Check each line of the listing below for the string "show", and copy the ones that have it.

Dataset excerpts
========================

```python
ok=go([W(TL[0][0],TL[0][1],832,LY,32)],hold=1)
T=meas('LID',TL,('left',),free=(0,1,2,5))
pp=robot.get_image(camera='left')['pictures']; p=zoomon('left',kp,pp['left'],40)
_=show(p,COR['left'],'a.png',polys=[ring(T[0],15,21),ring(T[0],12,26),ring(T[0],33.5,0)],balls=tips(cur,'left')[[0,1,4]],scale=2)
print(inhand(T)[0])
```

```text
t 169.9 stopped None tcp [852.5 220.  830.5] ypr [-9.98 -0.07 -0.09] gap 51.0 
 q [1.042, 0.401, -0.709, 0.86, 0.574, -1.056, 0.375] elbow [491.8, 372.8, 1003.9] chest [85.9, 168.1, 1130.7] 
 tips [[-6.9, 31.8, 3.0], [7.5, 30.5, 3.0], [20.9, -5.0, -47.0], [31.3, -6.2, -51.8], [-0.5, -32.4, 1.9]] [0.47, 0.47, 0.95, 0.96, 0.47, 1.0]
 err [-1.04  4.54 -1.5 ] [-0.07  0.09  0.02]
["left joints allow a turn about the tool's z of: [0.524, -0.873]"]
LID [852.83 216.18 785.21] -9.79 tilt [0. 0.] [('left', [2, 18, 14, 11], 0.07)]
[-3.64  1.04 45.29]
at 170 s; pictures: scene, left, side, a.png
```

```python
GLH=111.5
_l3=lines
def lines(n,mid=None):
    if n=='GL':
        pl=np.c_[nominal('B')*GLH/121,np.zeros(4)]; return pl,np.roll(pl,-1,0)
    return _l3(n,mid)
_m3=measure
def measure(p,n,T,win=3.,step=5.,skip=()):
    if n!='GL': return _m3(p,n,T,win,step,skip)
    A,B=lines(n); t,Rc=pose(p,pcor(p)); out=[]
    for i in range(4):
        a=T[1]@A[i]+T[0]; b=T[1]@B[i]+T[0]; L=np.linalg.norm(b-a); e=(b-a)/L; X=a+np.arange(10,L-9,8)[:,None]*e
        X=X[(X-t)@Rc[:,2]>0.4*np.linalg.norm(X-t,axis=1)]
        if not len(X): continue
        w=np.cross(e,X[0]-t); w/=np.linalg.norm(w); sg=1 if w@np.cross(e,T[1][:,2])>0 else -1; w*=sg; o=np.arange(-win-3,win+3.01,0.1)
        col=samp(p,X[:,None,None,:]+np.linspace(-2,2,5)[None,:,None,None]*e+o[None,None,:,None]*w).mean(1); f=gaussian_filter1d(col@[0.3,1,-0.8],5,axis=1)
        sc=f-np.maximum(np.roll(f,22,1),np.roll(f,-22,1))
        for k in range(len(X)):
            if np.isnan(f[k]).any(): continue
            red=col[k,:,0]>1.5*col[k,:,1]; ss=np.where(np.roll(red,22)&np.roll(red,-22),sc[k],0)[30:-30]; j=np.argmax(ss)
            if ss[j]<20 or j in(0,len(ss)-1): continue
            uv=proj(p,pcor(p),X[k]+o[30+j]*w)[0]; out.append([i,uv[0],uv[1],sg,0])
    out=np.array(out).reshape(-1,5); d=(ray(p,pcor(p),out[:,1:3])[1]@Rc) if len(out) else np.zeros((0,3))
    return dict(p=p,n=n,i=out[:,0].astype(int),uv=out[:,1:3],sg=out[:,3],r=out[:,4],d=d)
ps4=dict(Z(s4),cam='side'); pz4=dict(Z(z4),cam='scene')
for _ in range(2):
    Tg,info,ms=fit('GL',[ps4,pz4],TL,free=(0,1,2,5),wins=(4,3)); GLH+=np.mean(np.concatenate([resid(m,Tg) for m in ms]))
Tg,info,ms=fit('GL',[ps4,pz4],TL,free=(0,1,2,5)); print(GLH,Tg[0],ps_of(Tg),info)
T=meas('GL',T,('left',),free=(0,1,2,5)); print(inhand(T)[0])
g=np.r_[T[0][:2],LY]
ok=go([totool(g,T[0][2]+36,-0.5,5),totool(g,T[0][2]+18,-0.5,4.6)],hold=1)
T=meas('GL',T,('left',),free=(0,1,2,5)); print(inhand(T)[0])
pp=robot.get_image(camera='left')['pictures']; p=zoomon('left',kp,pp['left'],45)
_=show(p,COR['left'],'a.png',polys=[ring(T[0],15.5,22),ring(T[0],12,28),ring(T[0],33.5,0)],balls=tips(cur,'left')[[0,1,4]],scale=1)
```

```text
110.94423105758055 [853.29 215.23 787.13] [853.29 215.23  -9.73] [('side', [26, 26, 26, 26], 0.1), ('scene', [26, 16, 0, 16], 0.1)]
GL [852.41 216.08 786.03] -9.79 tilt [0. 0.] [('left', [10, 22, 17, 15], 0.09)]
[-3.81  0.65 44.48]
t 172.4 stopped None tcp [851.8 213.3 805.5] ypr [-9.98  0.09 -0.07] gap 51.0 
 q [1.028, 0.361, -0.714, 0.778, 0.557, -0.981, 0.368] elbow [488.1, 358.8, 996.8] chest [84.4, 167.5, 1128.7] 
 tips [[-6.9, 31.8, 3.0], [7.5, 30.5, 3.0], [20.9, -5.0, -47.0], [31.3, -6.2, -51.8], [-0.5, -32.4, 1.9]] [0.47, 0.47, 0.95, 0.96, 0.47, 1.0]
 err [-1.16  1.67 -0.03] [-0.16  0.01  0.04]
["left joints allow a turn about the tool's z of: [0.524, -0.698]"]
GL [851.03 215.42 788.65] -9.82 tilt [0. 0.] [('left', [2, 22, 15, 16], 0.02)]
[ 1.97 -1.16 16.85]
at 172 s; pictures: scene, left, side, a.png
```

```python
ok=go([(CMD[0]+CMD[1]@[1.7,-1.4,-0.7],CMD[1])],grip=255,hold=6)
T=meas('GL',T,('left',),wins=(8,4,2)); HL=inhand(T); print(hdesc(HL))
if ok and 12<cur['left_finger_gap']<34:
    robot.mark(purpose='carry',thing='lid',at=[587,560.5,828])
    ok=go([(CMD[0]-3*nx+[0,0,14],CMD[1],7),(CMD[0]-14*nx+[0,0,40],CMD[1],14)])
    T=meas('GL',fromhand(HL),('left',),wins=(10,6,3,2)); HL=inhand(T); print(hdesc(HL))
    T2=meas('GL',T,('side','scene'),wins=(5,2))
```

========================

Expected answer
_=show(p,COR['left'],'a.png',polys=[ring(T[0],15,21),ring(T[0],12,26),ring(T[0],33.5,0)],balls=tips(cur,'left')[[0,1,4]],scale=2)
_=show(p,COR['left'],'a.png',polys=[ring(T[0],15.5,22),ring(T[0],12,28),ring(T[0],33.5,0)],balls=tips(cur,'left')[[0,1,4]],scale=1)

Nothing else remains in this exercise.